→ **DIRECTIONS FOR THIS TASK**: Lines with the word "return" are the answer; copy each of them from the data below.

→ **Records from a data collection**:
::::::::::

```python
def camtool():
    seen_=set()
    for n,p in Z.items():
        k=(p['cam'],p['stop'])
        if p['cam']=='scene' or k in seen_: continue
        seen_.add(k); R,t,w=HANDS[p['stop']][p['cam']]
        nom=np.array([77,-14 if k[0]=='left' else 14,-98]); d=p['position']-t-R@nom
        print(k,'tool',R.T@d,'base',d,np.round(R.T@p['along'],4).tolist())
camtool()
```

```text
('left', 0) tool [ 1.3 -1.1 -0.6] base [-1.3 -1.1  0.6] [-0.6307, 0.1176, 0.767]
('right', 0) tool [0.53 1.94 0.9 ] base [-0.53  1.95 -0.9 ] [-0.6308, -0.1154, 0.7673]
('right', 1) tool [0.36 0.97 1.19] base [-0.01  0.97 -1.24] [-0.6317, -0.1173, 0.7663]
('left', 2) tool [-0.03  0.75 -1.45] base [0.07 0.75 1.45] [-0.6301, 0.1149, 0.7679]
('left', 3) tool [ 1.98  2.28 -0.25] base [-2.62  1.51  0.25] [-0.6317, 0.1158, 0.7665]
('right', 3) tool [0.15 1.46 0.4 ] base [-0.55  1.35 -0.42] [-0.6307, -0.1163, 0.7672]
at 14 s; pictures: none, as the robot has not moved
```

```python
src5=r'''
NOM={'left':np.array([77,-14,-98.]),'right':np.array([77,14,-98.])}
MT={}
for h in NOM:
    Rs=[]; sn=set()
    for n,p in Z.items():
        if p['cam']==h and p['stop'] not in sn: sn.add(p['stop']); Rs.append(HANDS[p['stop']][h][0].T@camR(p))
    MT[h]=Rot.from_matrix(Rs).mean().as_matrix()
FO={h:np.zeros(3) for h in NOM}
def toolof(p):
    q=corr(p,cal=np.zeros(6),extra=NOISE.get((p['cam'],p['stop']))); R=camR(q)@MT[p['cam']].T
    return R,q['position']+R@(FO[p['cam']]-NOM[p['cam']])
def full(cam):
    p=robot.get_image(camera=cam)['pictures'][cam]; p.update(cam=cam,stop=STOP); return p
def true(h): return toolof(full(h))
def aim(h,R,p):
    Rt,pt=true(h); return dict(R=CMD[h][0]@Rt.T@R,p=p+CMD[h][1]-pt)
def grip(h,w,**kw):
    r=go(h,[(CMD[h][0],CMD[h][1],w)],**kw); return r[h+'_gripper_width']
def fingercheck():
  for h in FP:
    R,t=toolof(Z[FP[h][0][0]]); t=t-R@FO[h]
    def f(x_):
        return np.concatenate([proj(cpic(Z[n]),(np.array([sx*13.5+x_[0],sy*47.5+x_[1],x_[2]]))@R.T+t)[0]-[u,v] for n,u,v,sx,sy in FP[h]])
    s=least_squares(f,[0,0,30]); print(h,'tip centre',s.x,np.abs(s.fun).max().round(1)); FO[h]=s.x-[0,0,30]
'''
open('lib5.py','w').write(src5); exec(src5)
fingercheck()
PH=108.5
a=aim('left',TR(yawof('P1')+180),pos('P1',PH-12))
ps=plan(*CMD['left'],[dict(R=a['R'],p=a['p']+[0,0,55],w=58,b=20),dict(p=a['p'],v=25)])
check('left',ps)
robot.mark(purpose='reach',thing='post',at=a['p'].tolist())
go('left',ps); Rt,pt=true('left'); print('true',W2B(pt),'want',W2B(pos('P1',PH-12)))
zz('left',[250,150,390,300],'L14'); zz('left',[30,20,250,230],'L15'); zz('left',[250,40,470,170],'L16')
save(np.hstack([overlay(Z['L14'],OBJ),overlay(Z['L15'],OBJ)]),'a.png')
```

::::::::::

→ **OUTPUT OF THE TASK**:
    return R,q['position']+R@(FO[p['cam']]-NOM[p['cam']])
    p=robot.get_image(camera=cam)['pictures'][cam]; p.update(cam=cam,stop=STOP); return p
def true(h): return toolof(full(h))
    Rt,pt=true(h); return dict(R=CMD[h][0]@Rt.T@R,p=p+CMD[h][1]-pt)
    r=go(h,[(CMD[h][0],CMD[h][1],w)],**kw); return r[h+'_gripper_width']
        return np.concatenate([proj(cpic(Z[n]),(np.array([sx*13.5+x_[0],sy*47.5+x_[1],x_[2]]))@R.T+t)[0]-[u,v] for n,u,v,sx,sy in FP[h]])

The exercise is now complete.